Archive for the ‘Training’ Category


Roundtable StaffLast Tuesday was my second meeting as a member of the roundtable staff once again. I have to admit, I am having fun. And I think the Scouters who have been attending have discovered my method of roundtable training is a bit different then other peoples’ methods. I do not like to just stand there and talk. I like to move around, change up my voice tone, and even get everyone up on the feet to do things. I think the roundtable commissioner likes what I have brought to the table. At least I hope he has. Here is a review of things we both covered at this month’s Scenic District roundtable.

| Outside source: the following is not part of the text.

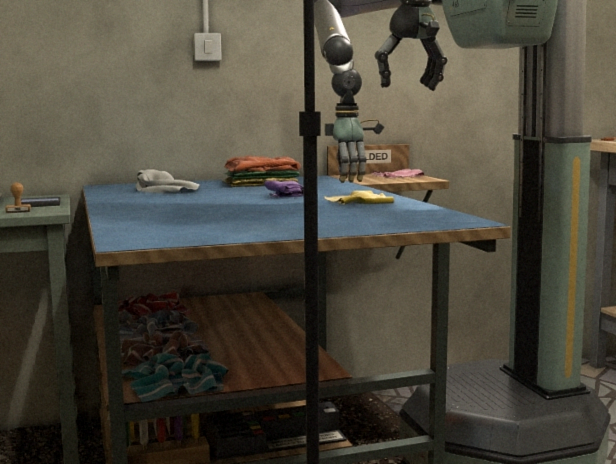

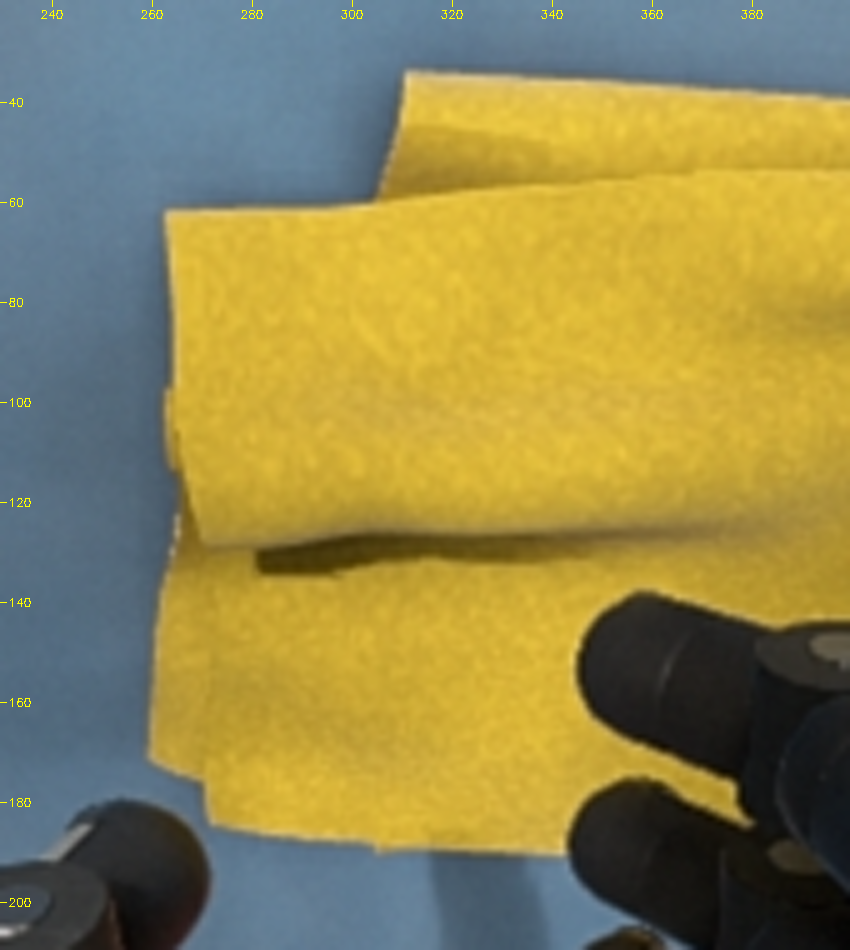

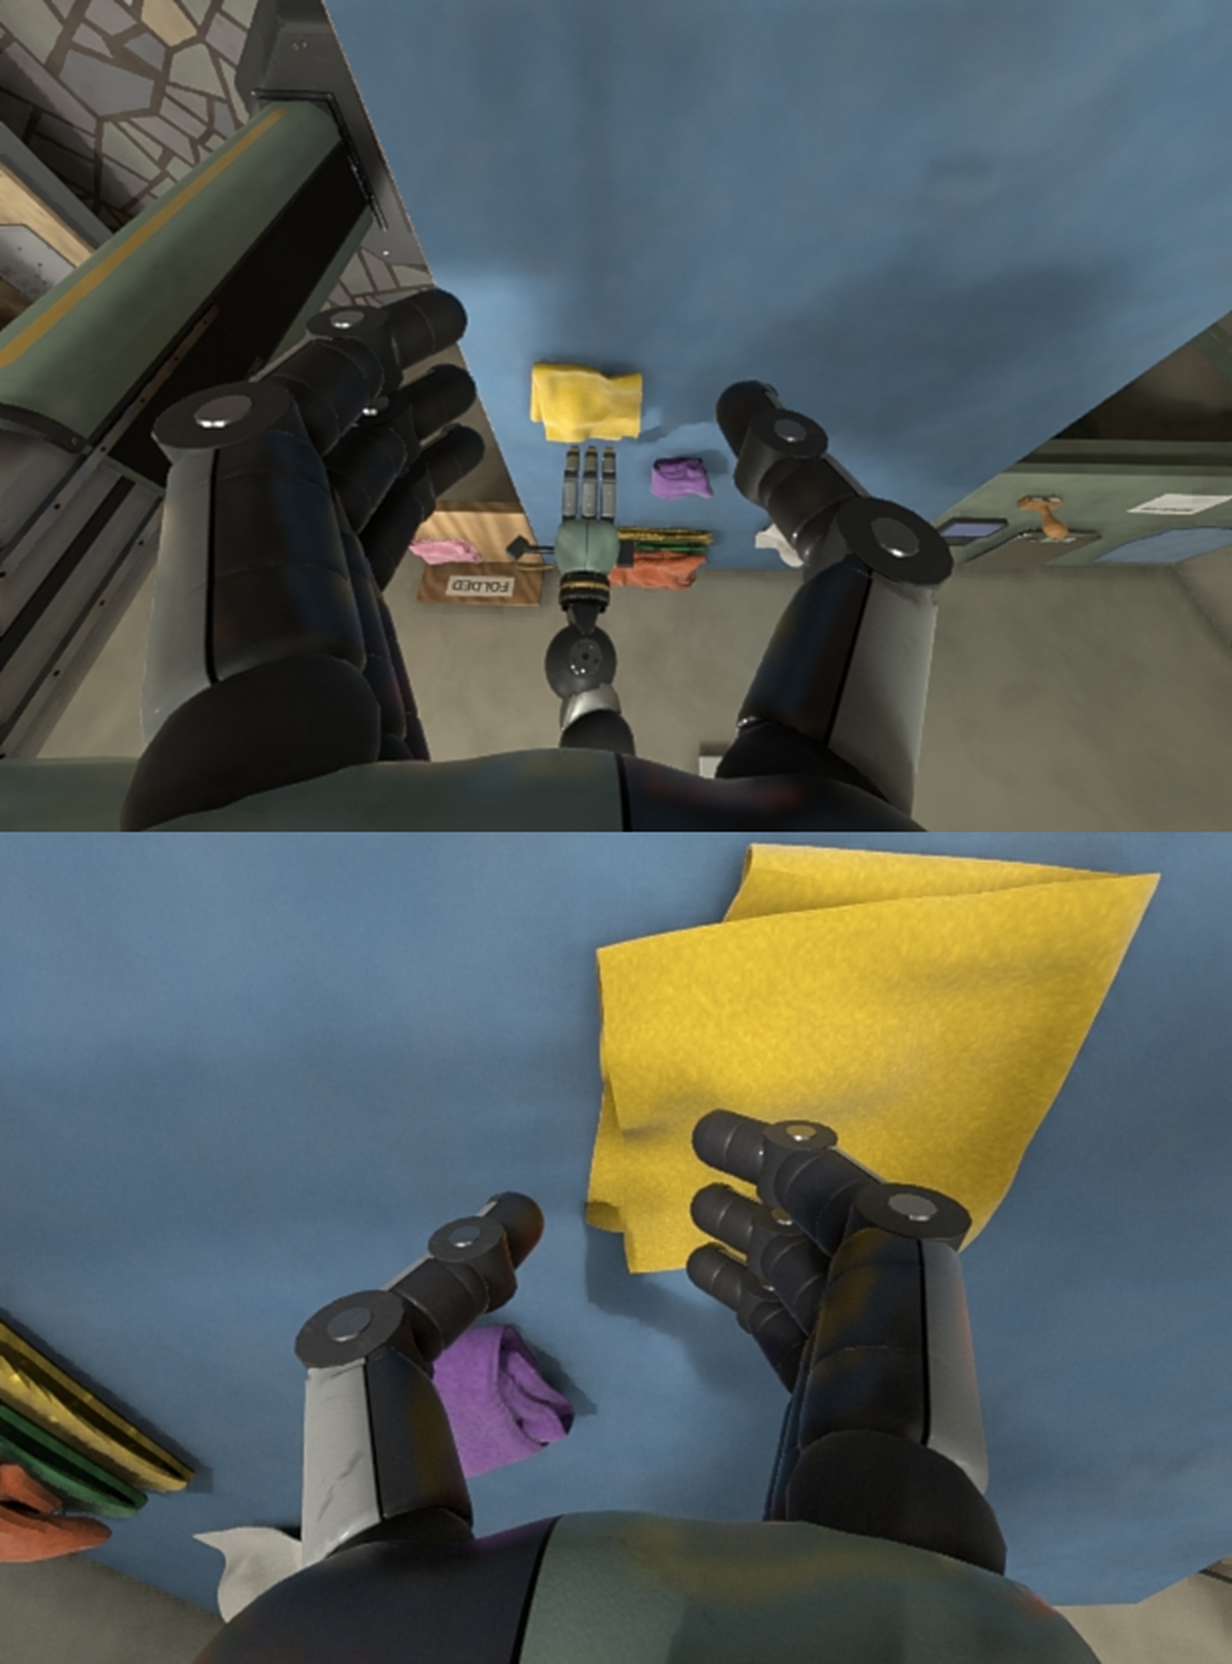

This year we start our roundtables with a two part opening, one part patriotic and one part Scouting related, and we plan to change it up for each monthly meeting. For this month we began with the American Creed and the Scout Law.

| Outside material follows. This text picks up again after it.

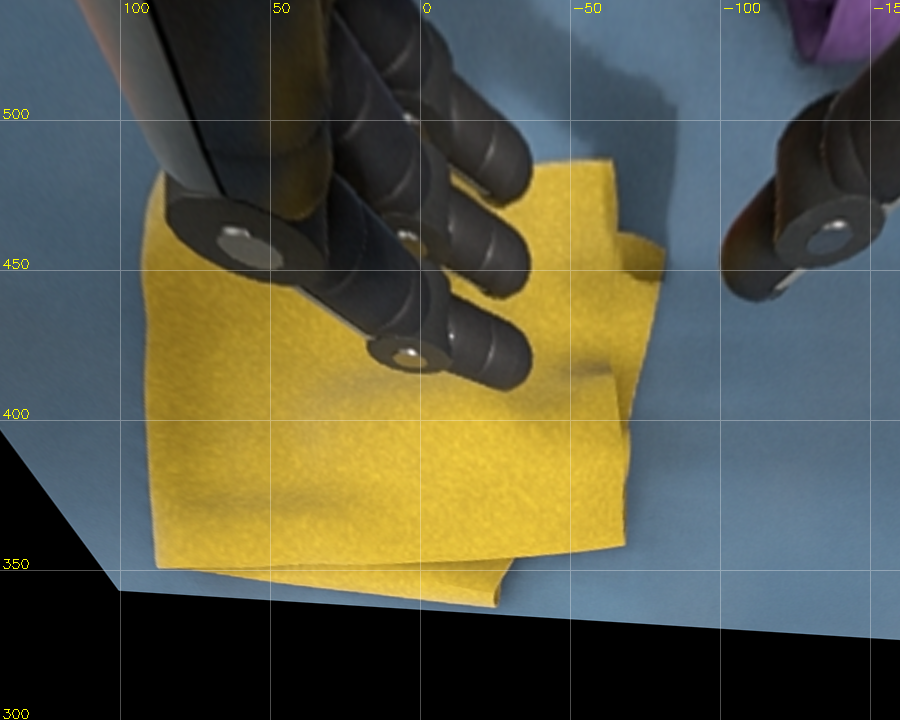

We would usually go into skill development next but since it gets dark early this time of year we switched things up and went outside for our game. Yes, you read that correctly. We played a game. The goal is to introduce troop leaders to possibly new games they can bring back to their troop to play. This month’s game was Tip, played with a frisbee. The two teams tossed the disc to each other. Team members would try to “tip” the disc to other team members and then have someone catch it. The team scores one point for each successful tip, but only if the disc is caught at the end of the tipping. The Scouters had a blast playing the game and really got into it. I believe a few grass stains may have been taken home.

Back inside the meeting room, Al and I conducted a brief uniform inspection and talked about the uniform being one of the methods of the Scout program. I opened a discussion of this month’s Jamboree On The Air and the Jamboree On The Internet. Many of the Scouters had not heard of these events. Al lead a discussion about the duties of a troop’s junior leaders.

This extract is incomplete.